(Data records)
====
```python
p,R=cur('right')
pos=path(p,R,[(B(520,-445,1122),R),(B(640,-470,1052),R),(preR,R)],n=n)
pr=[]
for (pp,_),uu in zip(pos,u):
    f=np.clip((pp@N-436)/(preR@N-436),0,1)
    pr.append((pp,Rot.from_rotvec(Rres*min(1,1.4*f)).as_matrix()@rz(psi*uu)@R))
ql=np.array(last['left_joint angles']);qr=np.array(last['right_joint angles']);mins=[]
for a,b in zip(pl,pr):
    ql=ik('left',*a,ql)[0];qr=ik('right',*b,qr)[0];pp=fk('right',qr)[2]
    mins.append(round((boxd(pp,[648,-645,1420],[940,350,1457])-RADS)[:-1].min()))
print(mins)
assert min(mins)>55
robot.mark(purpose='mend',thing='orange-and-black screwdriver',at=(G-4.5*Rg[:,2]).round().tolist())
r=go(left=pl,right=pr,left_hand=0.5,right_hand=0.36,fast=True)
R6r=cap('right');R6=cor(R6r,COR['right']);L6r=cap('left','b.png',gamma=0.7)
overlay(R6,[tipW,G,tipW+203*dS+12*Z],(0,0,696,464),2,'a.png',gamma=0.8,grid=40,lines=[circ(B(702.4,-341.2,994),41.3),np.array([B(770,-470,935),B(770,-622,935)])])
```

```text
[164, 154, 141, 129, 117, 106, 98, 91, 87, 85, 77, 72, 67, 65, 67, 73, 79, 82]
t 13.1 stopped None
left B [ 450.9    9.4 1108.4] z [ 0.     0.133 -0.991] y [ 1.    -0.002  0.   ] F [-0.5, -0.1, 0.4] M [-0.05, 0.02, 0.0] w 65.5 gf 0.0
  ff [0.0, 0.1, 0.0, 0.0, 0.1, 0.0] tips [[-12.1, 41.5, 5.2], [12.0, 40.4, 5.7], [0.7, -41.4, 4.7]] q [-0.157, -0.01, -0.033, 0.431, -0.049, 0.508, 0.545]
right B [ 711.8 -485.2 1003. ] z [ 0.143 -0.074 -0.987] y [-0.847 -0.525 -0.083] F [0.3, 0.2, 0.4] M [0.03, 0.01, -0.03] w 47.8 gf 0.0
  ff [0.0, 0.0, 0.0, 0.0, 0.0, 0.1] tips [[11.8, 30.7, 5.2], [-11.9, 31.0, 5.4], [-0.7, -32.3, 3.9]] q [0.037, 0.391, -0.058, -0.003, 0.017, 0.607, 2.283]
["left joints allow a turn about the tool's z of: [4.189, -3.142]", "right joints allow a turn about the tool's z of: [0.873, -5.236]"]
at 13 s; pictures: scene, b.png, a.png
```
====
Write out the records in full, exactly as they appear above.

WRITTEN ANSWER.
```python
p,R=cur('right')
pos=path(p,R,[(B(520,-445,1122),R),(B(640,-470,1052),R),(preR,R)],n=n)
pr=[]
for (pp,_),uu in zip(pos,u):
    f=np.clip((pp@N-436)/(preR@N-436),0,1)
    pr.append((pp,Rot.from_rotvec(Rres*min(1,1.4*f)).as_matrix()@rz(psi*uu)@R))
ql=np.array(last['left_joint angles']);qr=np.array(last['right_joint angles']);mins=[]
for a,b in zip(pl,pr):
    ql=ik('left',*a,ql)[0];qr=ik('right',*b,qr)[0];pp=fk('right',qr)[2]
    mins.append(round((boxd(pp,[648,-645,1420],[940,350,1457])-RADS)[:-1].min()))
print(mins)
assert min(mins)>55
robot.mark(purpose='mend',thing='orange-and-black screwdriver',at=(G-4.5*Rg[:,2]).round().tolist())
r=go(left=pl,right=pr,left_hand=0.5,right_hand=0.36,fast=True)
R6r=cap('right');R6=cor(R6r,COR['right']);L6r=cap('left','b.png',gamma=0.7)
overlay(R6,[tipW,G,tipW+203*dS+12*Z],(0,0,696,464),2,'a.png',gamma=0.8,grid=40,lines=[circ(B(702.4,-341.2,994),41.3),np.array([B(770,-470,935),B(770,-622,935)])])
```

```text
[164, 154, 141, 129, 117, 106, 98, 91, 87, 85, 77, 72, 67, 65, 67, 73, 79, 82]
t 13.1 stopped None
left B [ 450.9    9.4 1108.4] z [ 0.     0.133 -0.991] y [ 1.    -0.002  0.   ] F [-0.5, -0.1, 0.4] M [-0.05, 0.02, 0.0] w 65.5 gf 0.0
  ff [0.0, 0.1, 0.0, 0.0, 0.1, 0.0] tips [[-12.1, 41.5, 5.2], [12.0, 40.4, 5.7], [0.7, -41.4, 4.7]] q [-0.157, -0.01, -0.033, 0.431, -0.049, 0.508, 0.545]
right B [ 711.8 -485.2 1003. ] z [ 0.143 -0.074 -0.987] y [-0.847 -0.525 -0.083] F [0.3, 0.2, 0.4] M [0.03, 0.01, -0.03] w 47.8 gf 0.0
  ff [0.0, 0.0, 0.0, 0.0, 0.0, 0.1] tips [[11.8, 30.7, 5.2], [-11.9, 31.0, 5.4], [-0.7, -32.3, 3.9]] q [0.037, 0.391, -0.058, -0.003, 0.017, 0.607, 2.283]
["left joints allow a turn about the tool's z of: [4.189, -3.142]", "right joints allow a turn about the tool's z of: [0.873, -5.236]"]
at 13 s; pictures: scene, b.png, a.png
```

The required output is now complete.